The name Dravidian
Robert Caldwell (1856, 3rd edn, repr. 1956: 3–6) was the first to use ‘Dravidian’ as a generic name of the major language family, next to Indo-Aryan (a branch of Indo-European), spoken in the Indian subcontinent. The new name was an adaptation of a Sanskrit term draviḍa- (adj drāviḍa-) which was traditionally used to designate the Tamil language and people, in some contexts, and in others, vaguely the south Indian peoples. Caldwell says:
The word I have chosen is ‘Dravidian’, from Drāviḍa, the adjectival form of Draviḍa.
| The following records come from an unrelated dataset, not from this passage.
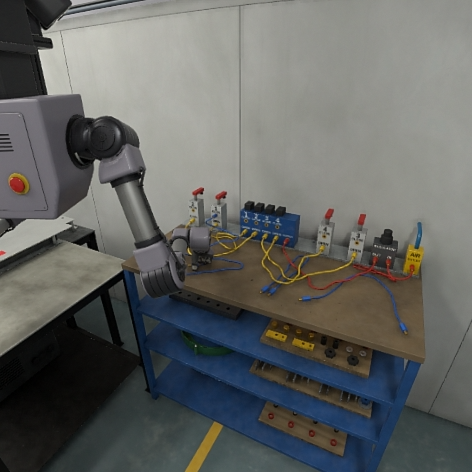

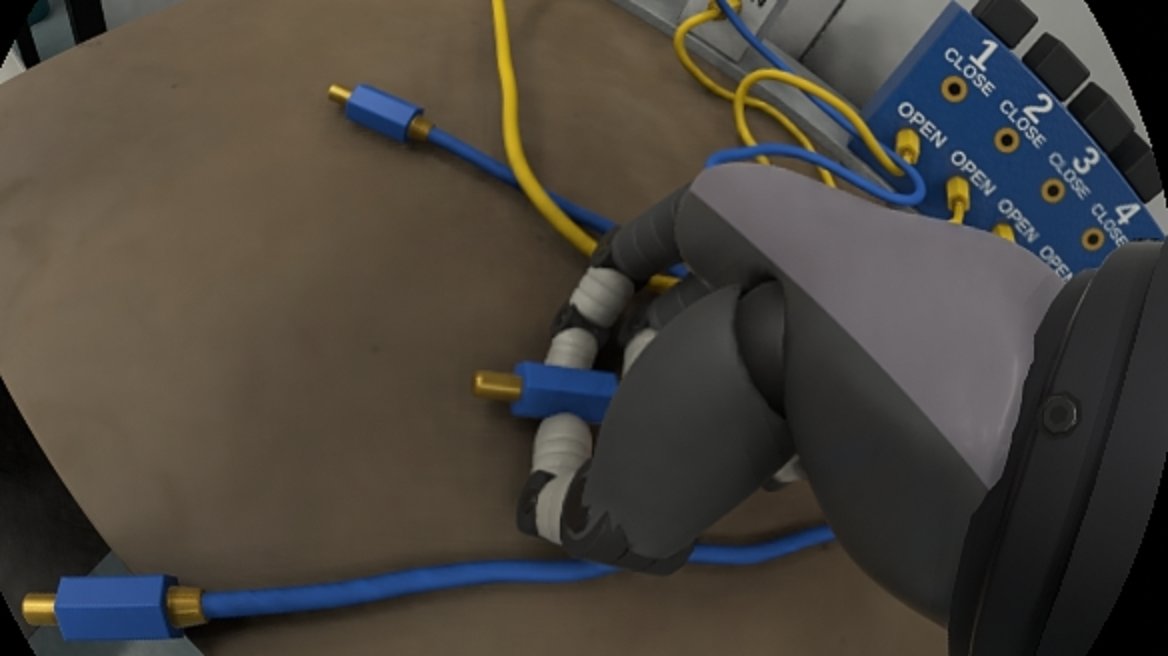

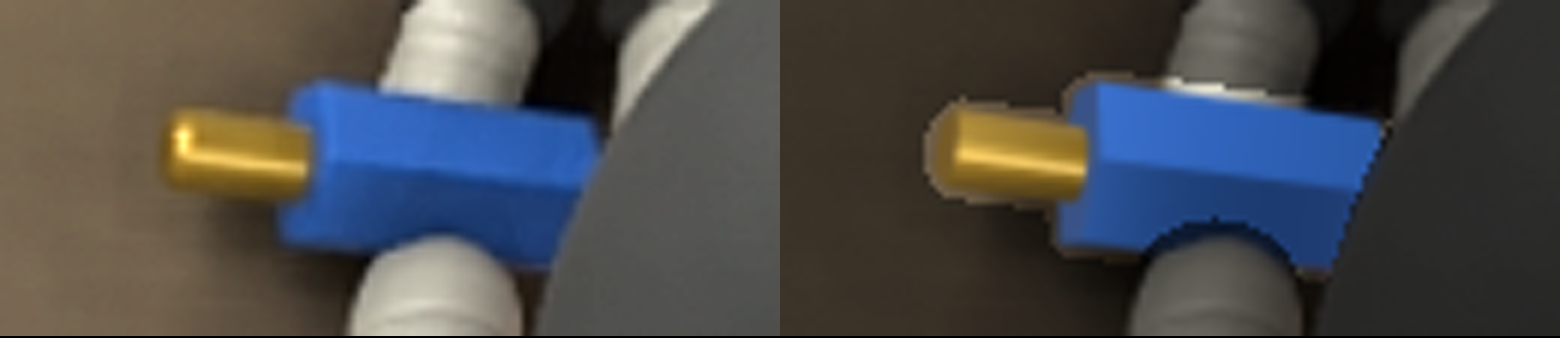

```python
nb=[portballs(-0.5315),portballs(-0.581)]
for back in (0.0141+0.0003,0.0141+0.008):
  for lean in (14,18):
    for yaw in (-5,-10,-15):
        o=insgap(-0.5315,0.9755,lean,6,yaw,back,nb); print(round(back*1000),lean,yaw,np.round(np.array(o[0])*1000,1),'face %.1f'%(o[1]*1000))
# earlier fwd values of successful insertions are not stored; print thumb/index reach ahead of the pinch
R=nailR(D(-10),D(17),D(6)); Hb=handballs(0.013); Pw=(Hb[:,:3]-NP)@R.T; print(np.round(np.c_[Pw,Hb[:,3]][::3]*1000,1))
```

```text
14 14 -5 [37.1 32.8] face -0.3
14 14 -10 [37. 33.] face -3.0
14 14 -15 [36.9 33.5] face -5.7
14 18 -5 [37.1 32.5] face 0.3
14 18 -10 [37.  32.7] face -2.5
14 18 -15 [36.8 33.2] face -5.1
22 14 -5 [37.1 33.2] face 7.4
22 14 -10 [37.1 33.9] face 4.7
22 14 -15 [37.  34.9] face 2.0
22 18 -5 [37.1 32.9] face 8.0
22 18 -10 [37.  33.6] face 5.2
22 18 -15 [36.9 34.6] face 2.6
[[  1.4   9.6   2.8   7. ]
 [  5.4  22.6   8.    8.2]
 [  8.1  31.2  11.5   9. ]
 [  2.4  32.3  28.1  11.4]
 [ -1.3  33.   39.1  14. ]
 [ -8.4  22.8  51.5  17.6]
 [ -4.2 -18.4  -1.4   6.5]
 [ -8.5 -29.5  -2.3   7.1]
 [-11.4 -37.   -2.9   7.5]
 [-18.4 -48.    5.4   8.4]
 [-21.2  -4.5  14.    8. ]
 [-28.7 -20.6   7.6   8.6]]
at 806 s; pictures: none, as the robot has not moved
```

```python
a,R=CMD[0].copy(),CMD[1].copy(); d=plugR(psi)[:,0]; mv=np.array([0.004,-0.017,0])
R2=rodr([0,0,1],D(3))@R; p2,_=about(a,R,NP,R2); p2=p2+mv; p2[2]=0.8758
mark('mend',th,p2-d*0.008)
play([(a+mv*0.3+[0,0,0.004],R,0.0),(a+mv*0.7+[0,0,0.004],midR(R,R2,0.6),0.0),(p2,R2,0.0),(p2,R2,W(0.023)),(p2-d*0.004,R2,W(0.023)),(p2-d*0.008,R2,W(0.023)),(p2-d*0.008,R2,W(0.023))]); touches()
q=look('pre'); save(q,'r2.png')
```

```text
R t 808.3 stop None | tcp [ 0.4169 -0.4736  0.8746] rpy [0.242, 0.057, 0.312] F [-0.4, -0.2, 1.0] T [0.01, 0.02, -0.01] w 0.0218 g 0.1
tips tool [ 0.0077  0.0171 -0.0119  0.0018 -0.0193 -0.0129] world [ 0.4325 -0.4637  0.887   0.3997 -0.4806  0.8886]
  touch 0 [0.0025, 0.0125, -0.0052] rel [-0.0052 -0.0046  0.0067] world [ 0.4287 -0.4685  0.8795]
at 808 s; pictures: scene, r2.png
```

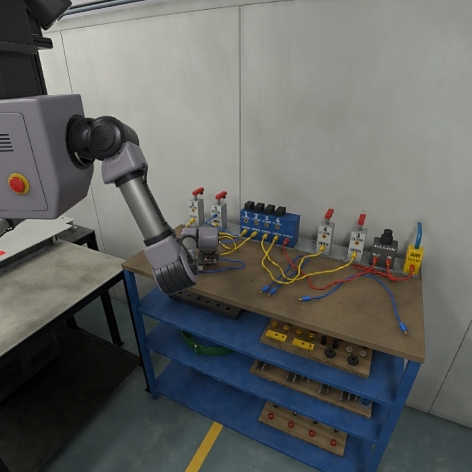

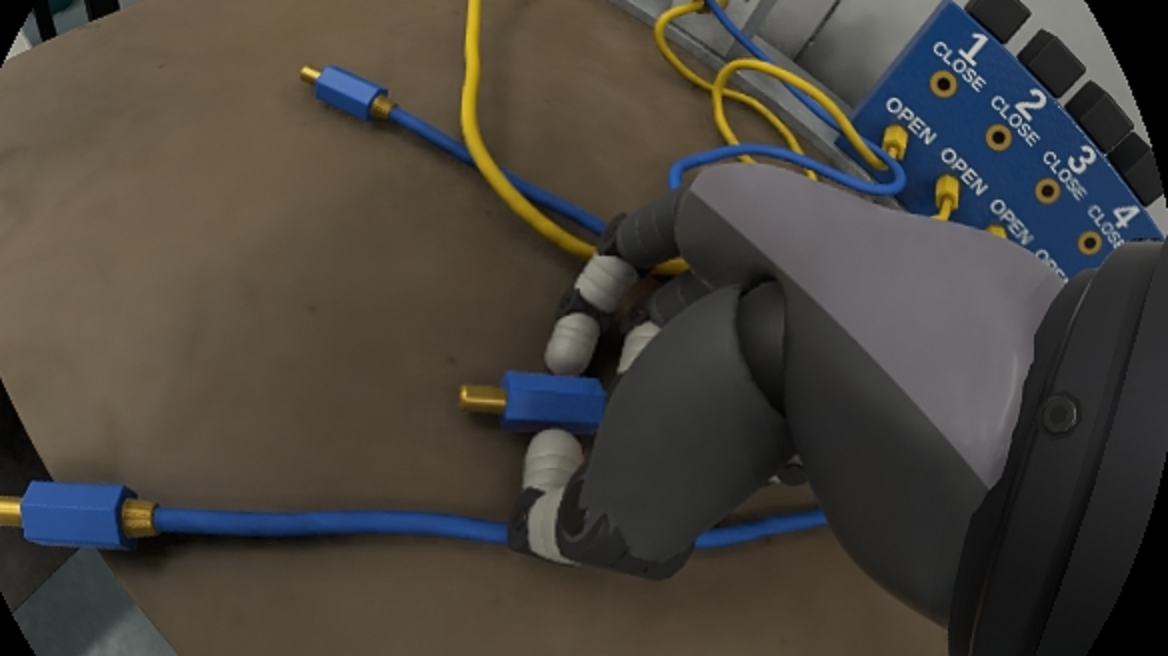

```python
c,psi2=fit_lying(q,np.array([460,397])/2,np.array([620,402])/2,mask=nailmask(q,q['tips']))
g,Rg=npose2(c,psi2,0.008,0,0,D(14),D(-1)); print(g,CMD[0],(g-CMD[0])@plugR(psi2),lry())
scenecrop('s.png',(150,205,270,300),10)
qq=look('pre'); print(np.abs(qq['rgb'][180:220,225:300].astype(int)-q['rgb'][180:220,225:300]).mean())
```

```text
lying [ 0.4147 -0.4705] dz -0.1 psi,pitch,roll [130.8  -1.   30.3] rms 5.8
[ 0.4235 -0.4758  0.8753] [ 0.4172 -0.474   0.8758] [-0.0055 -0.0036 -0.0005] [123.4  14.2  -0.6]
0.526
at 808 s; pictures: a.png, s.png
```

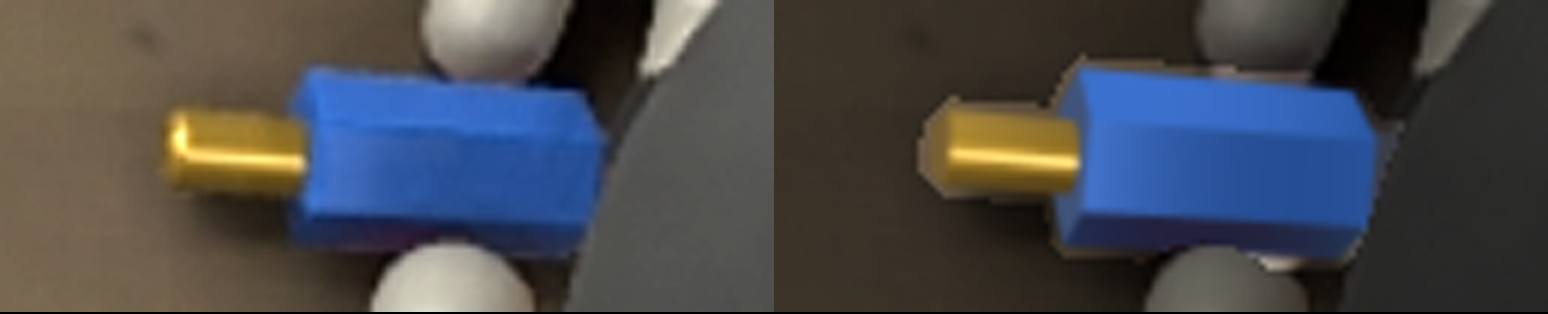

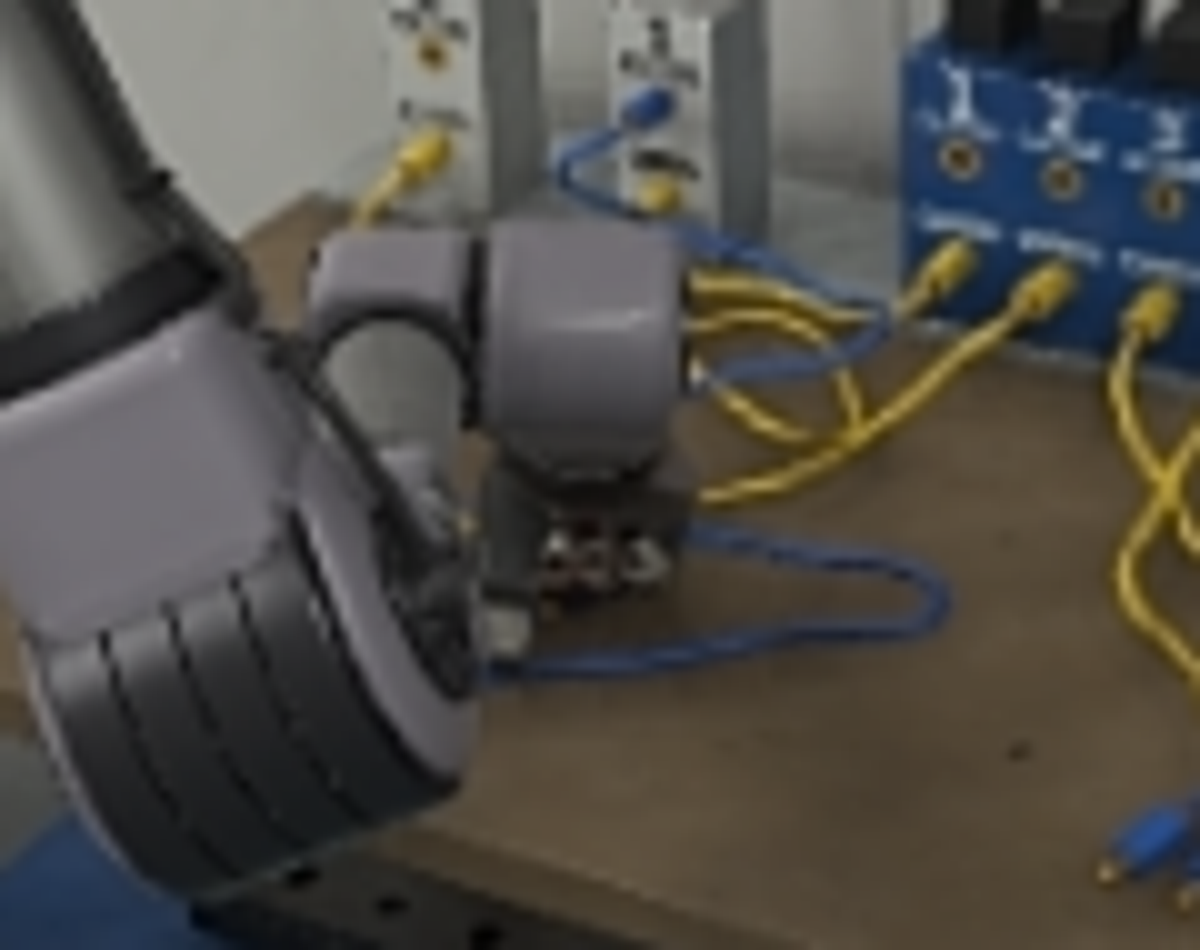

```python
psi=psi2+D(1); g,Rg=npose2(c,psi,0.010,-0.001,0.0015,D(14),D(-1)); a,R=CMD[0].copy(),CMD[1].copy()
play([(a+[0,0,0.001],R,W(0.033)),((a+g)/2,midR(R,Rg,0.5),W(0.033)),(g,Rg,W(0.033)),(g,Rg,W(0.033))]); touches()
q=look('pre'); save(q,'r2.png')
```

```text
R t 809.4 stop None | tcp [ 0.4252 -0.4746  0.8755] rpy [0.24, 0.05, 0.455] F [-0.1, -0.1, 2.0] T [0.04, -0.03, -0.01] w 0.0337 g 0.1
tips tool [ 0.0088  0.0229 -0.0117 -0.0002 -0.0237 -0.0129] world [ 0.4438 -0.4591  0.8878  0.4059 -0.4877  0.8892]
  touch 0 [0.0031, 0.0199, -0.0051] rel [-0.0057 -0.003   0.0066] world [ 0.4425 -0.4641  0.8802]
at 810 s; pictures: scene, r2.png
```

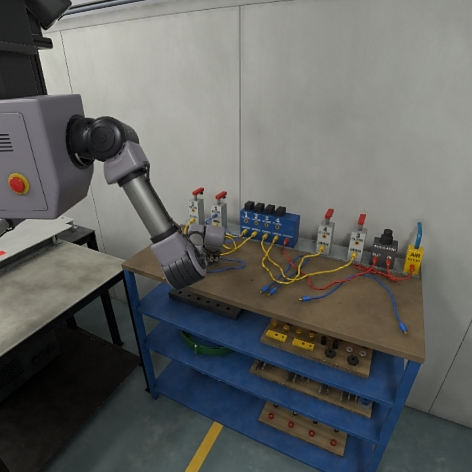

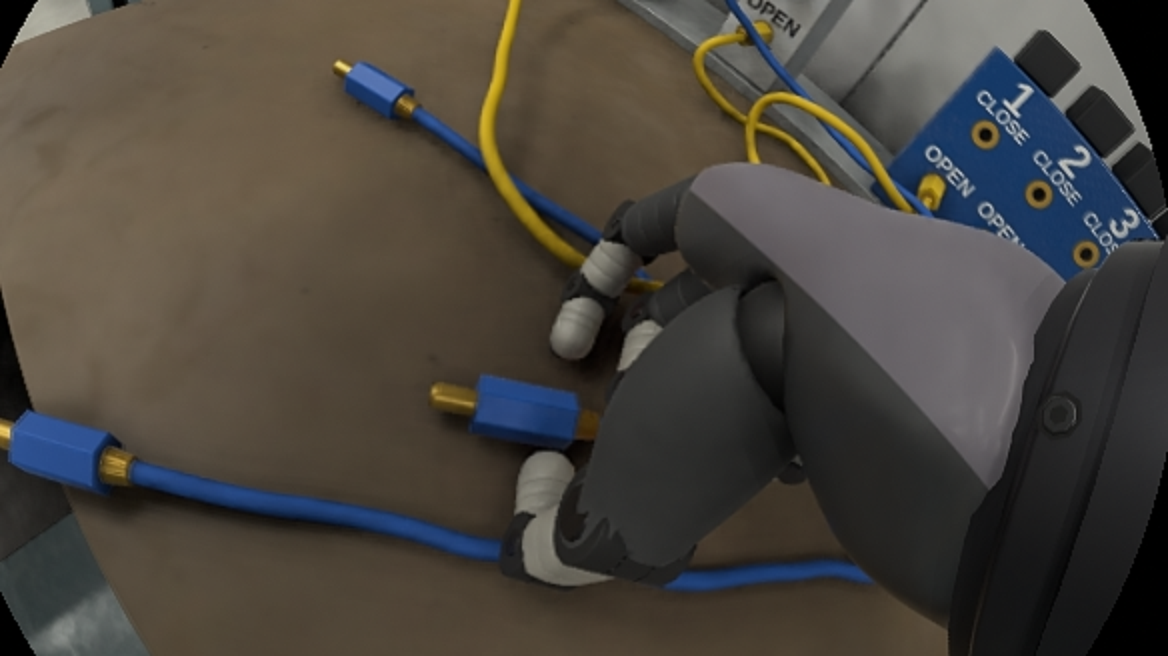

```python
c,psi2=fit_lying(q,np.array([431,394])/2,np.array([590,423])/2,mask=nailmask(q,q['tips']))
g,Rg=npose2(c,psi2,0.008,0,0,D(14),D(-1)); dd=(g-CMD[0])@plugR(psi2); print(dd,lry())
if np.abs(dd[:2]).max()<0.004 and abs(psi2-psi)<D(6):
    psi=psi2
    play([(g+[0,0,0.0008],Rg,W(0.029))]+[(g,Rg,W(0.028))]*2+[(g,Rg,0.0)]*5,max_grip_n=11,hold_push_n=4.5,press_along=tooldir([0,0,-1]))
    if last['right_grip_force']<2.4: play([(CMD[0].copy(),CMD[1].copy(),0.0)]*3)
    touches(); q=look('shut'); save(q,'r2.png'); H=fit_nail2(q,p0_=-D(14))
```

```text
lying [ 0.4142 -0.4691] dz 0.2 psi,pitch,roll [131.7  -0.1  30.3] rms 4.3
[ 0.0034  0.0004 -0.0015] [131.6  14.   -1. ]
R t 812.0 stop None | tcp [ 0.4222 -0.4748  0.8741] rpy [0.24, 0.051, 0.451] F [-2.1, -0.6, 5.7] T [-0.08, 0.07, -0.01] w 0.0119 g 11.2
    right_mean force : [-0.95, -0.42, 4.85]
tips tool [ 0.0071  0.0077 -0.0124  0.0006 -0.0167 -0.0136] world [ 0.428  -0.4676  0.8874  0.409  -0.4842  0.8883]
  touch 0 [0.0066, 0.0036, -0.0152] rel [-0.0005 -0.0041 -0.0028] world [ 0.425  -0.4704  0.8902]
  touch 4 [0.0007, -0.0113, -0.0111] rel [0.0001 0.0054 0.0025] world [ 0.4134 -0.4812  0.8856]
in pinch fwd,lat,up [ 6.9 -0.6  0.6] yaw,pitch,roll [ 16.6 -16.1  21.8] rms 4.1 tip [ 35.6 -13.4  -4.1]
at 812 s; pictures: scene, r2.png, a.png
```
This term, it is true, has sometimes been used, and is still sometimes used, in almost as restricted a sense as that of Tamil itself, so that though on the whole it is the best term I can find, I admit it is not perfectly free from ambiguity. It is a term which has already been used more or less distinctively by Sanskrit philologists, as a generic appellation for the South Indian people and their languages, and it is the only single term they ever seem to have used in this manner. I have, therefore, no doubt of the propriety of adopting it.
Caldwell refers to the use of Drāviḍa- as a language name by Kumārilabhaṭṭa's Tantravārttika (seventh century AD) (1956: 4).